Khristenyara miró pensativa en dirección de las puertas principales por donde se habían ido los recién casados.
—Espero que Adrián la trate bien. Suele ser... déspota con quien no se siente cómodo.
—Estoy seguro que él no tendrá que esforzarse para complacerla. ¿No te percataste en la ceremonia? Jaenice se pasó mirando Adrián de un modo nada propio para una señorita virginal como ella.
—¡Arthur!
El general del ejército volvió a reír despreocupado.
—No te angusties, estarán bien. Después de todo acaban de ponerse unas cadenas que duran toda la vida. No les quedará de otra que aprender a soportarse.

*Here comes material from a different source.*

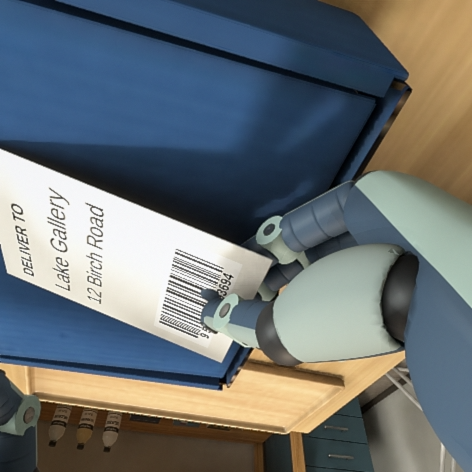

Su prometida no respondió nada, se dedicó a dejar la copa en una de las bandejas vacías que un sátiro llevaba. Arthur se enderezó y colocó las manos detrás de la espalda, a lo que Khristen dedujo que estaba adoptando postura para algo importante.
—Sabes, esta conversación... ha servido de antesala para lo que quería decirte.
La emperatriz torció los labios.
—¿Algo así como que no estás preparado para atarte con las cadenas de toda la vida?
—¿Puedes acompañarme afuera?
—¿Solos? —Ella miró a los presentes más cercanos.
—Hemos estado solos millones de veces.
—Pero ahora es diferente. Invitados nos verán escurrirnos de un lugar público a uno privado. Sabes cómo son las costumbres de este...
—Por favor —resopló—, eres la soberana del universo y yo tu Mano Derecha, próximo rey consorte y actual general del ejército. Si alguien es tan tonto como para involucrarnos en un rumor inmoral, le cortamos la cabeza.
Y diciendo esto, Arthur la tomó por el brazo y la condujo fuera, al jardín.